Scientific classification
- Kingdom: Animalia
- Phylum: Chordata
- Class: Aves
- Order: Passeriformes
- Family: Corvidae
- Genus: Corvus
- Species: C. imparatus
- Binomial name: Corvus imparatus Peters, 1929

= Tamaulipas crow =

- Genus: Corvus
- Species: imparatus
- Authority: Peters, 1929
- Conservation status: LC

Species of bird

The Tamaulipas crow (Corvus imparatus) is a crow found in northeastern Mexico and southern Texas.

== Description ==
It is a relatively small and sleek looking crow, 34–38 cm in length. It has very glossy dark, bluish plumage, which appears soft and silky. The bill is quite slender and black, as are the legs and feet. The Chihuahuan raven, a much larger and very different bird, is the only crow it commonly occurs alongside.

==Taxonomy==
The Sinaloa crow (Corvus sinaloae) appears to be genetically extremely close to this bird and can be considered the western form of it though the voice is quite different, indeed a third species, the fish crow (Corvus ossifragus) of the southeastern United States appears to be very closely related to them also and the three may be considered a superspecies.

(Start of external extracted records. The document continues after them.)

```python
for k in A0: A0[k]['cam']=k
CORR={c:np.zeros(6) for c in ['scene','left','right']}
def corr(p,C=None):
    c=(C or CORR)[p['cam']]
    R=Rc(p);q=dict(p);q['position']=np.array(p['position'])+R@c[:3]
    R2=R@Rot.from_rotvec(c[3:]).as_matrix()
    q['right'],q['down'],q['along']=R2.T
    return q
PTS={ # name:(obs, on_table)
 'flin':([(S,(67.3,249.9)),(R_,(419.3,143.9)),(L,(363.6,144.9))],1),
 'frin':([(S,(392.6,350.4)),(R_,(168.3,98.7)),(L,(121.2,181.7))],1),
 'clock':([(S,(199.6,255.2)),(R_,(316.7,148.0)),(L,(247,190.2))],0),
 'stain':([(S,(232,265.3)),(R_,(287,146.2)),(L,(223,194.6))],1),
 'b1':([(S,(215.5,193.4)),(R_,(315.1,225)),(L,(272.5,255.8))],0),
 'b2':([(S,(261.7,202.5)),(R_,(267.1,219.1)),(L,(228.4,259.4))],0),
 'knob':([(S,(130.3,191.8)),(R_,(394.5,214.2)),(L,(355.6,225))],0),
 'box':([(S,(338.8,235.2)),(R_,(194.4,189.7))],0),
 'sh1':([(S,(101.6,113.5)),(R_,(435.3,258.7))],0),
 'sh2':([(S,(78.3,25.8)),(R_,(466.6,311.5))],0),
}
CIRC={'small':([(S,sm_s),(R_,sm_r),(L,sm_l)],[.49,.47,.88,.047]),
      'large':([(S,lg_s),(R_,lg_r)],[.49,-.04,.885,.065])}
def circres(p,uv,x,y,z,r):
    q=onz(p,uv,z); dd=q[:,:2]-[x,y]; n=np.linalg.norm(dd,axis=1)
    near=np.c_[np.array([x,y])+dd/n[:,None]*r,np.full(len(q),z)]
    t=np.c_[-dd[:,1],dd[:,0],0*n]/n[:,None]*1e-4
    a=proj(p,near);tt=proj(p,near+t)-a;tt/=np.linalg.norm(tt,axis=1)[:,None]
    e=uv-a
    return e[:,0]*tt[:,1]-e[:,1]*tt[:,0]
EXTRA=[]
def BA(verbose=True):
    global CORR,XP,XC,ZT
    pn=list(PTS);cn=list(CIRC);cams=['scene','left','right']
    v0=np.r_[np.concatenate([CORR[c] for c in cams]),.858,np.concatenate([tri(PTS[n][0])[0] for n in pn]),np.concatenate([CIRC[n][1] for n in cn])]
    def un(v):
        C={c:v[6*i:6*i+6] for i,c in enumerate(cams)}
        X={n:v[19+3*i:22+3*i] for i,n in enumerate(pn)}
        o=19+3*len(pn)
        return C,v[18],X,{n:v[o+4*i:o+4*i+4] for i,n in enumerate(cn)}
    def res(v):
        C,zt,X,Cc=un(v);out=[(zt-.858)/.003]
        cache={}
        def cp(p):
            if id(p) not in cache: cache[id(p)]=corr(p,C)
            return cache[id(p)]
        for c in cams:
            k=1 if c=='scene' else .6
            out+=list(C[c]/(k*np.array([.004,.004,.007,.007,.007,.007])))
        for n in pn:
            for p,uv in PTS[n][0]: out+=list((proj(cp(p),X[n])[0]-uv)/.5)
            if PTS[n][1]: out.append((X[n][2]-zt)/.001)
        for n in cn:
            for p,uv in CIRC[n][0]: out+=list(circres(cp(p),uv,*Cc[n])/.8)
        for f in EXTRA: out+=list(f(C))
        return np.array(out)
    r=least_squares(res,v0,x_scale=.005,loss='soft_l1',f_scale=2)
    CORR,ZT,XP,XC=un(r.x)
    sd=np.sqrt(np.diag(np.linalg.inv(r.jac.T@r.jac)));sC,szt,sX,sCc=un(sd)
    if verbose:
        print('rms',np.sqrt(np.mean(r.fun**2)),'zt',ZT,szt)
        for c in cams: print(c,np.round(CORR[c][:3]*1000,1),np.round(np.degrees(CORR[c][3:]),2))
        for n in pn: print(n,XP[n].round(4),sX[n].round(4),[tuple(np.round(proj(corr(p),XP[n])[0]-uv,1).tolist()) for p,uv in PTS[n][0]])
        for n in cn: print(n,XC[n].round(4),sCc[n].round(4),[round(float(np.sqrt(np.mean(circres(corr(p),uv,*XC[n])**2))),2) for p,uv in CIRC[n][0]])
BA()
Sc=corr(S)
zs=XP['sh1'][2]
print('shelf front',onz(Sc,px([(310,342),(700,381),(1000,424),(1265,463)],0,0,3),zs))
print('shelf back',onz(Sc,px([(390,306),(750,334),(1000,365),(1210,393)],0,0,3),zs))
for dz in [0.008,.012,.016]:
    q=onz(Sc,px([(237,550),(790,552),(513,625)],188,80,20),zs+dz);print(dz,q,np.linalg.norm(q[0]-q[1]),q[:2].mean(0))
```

==Distribution and habitat==
Occurring in a relatively small area in northeastern Mexico, it inhabits near desert scrub and bushland and includes farms, small towns and villages in its range. It also occurs in more humid woodland in open areas but does not appear to be found in the higher mountains or along the seashore. It is a sociable bird often forming large flocks, moving together in close groups. Its northern range reaches Brownsville in southern Texas where it has been known to nest.

==Behaviour==

===Diet===
Food would appear to be mainly insects taken on the ground though eggs and nestlings are taken in trees as well as many fruits and berries.

===Nesting===
The nest is similar to the American crow but smaller and is built in a tree or large bush.

===Voice===
The voice of this crow is unusual and unlike most other species of the genus Corvus. It has a low croaking sound rather like a frog and a call that is described as a soft "gar-lik".